And finally in my list of citations is an excerpt from the Cambridge Greek Testament for Schools and Colleges, cited here,

τὰ κρίνα τοῦ ἀγροῦ, identified by Dr Thomson (Land and Book, p. 256) with a species of lily found in the neighbourhood of Hûlêh. He speaks of having met with ‘this incomparable flower, in all its loveliness … around the northern base of Tabor, and on the hills of Nazareth, where our Lord spent His youth.’ Canon Tristram (Nat. Hist. of the Bible) claims this honour for the beautiful and varied anemone coronaria. ‘If in the wondrous richness of bloom which characterises the Land of Israel in spring any one plant can claim preeminence, it is the anemone, the most natural flower for our Lord to pluck and seize upon as an illustration, whether walking in the fields or sitting on the hill-side.’

Tentative Conclusion to the Question at Hand

So we have come full circle to the likelihood that the "lilies" to which Jesus referred could very well have been the anemone coronaria, though there is nothing wrong with the English translation, lilies, since virtually any flower of the field has a unique beauty, regardless of its taxonomy (i.e., the term for the various heuristics for plants, which includes kingdom, phylum, class, series, family, genus, and species).

Furthermore, the experts seem to be agreed in asserting that the exact species of flower Jesus may or may not have been referring to in his illustration is relatively unimportant. Even if we were to know conclusively the flower was this or that species, the far more important part of Jesus' teaching addresses the common human foible of being weighted down with care about where his followers' next meal is coming from or how they can afford to clothe themselves.

The more important point is this: God the Father empathizes with his children in their common cares and anxieties, and proof of that can be found in his provision for lesser important things such as birds and flowers. As to the reasoning behind Jesus' illustrations in Matthew 6:25-34, and the application of those illustrations to the everyday life of his disciples, Jesus used the argumentum a minore ad maius).

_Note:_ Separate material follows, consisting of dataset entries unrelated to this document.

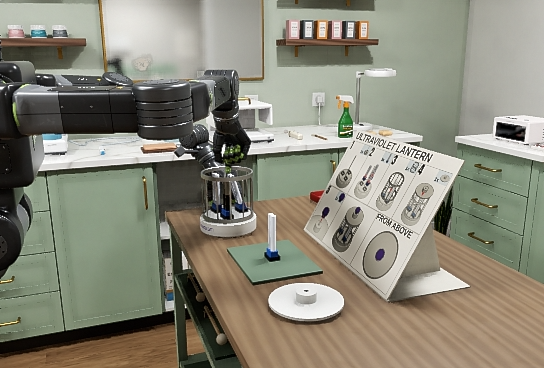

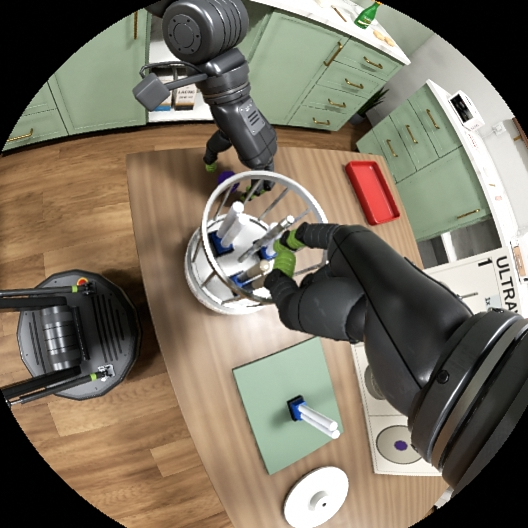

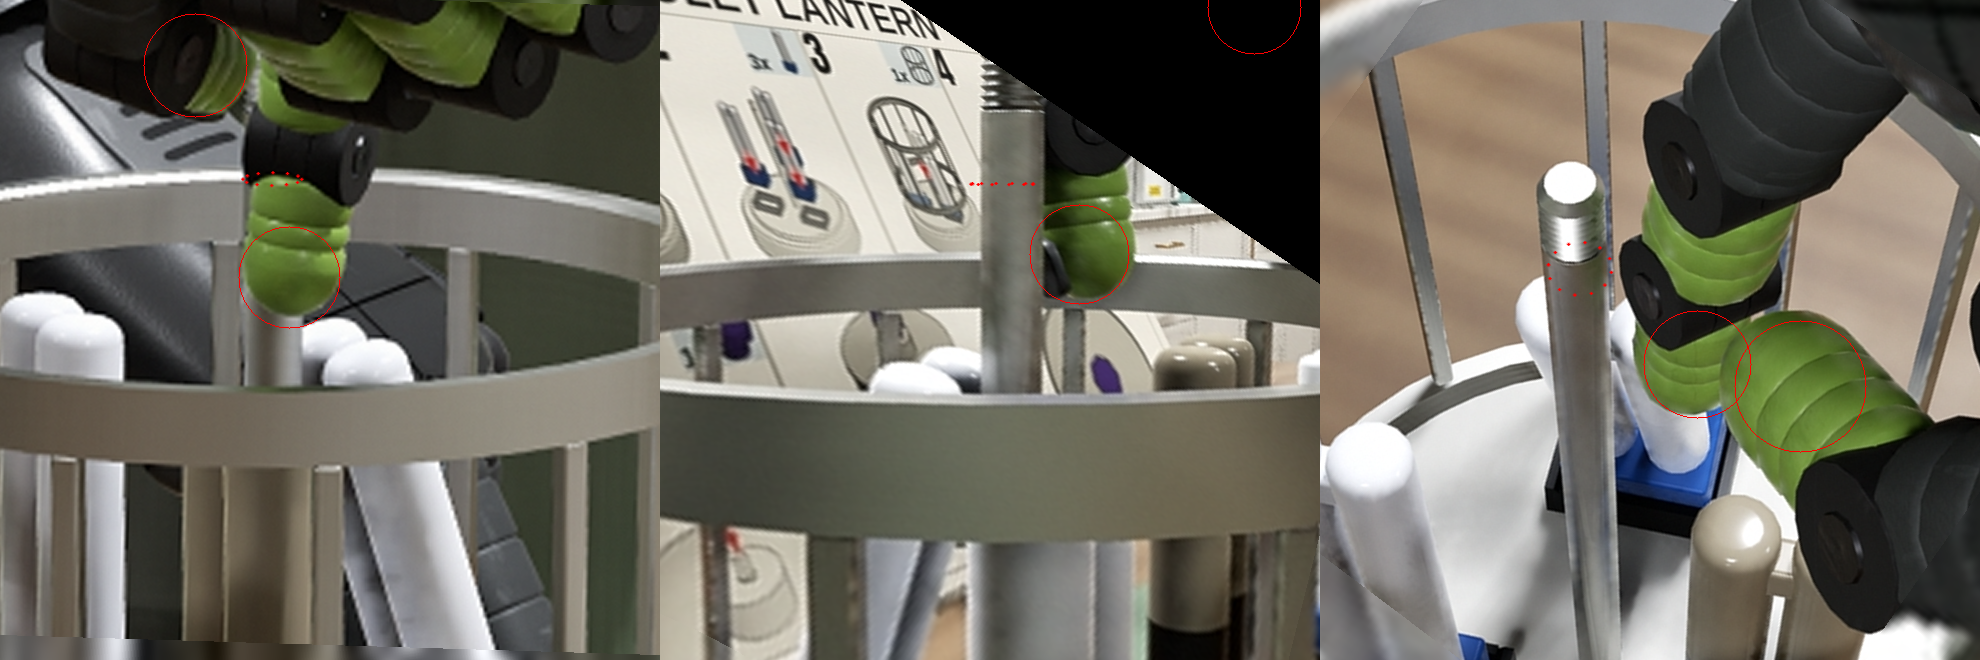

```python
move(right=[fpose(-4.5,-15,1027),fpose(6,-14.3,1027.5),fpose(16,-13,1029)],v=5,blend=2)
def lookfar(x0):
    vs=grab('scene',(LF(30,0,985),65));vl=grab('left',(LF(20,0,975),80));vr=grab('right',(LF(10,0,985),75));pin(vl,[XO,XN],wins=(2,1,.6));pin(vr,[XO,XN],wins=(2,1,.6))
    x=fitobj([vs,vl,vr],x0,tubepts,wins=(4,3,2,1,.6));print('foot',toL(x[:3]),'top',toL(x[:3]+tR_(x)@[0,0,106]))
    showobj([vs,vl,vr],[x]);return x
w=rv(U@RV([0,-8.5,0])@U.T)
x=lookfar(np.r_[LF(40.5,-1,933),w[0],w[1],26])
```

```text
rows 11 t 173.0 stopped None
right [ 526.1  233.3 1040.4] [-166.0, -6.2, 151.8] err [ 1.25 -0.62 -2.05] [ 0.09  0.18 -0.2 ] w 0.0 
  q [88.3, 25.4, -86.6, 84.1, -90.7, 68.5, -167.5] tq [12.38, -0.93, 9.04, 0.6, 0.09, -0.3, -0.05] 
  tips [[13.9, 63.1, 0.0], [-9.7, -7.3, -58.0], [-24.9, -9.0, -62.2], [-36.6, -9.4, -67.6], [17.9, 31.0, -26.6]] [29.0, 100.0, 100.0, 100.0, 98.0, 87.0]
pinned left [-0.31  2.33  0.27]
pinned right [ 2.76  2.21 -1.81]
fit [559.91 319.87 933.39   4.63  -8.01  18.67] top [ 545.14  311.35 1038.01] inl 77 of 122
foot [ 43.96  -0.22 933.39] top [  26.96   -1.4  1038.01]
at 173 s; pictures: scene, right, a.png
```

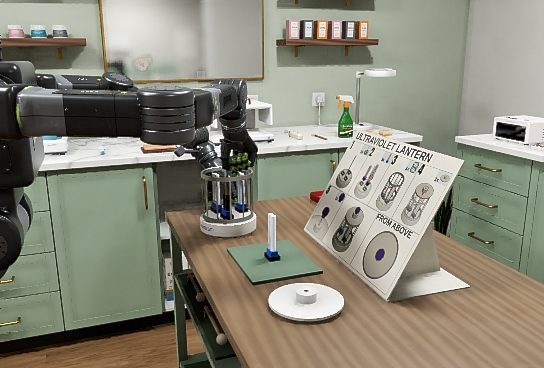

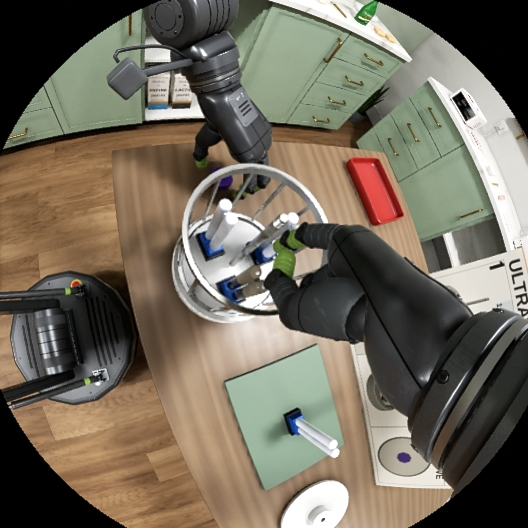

The "argument" goes as follows: If God lavished so much beauty and creativity on something as insignificant as a flower, whose beauty lasts but a few short days, how much more love and concern will he lavish upon his children who were created in his image by providing them with clothes to wear.

I use the word concern deliberately, because anxiety, a kissing cousin of concern, is the root problem Jesus addresses at this point in his Sermon on the Mount.

The lilies of the field and the birds of the air have no worries. God clothes the fields with beautiful lilies by providing them with all they need: seeds, soil, sunshine, and water. He also feeds the birds of the air with tiny morsels of food which, not so coincidentally, often come from the flowers of the fields.

If, then, he does these things for mere flowers and birds, why would he not do the same thing for his children who are created in his image? The answer, of course: He wouldn't!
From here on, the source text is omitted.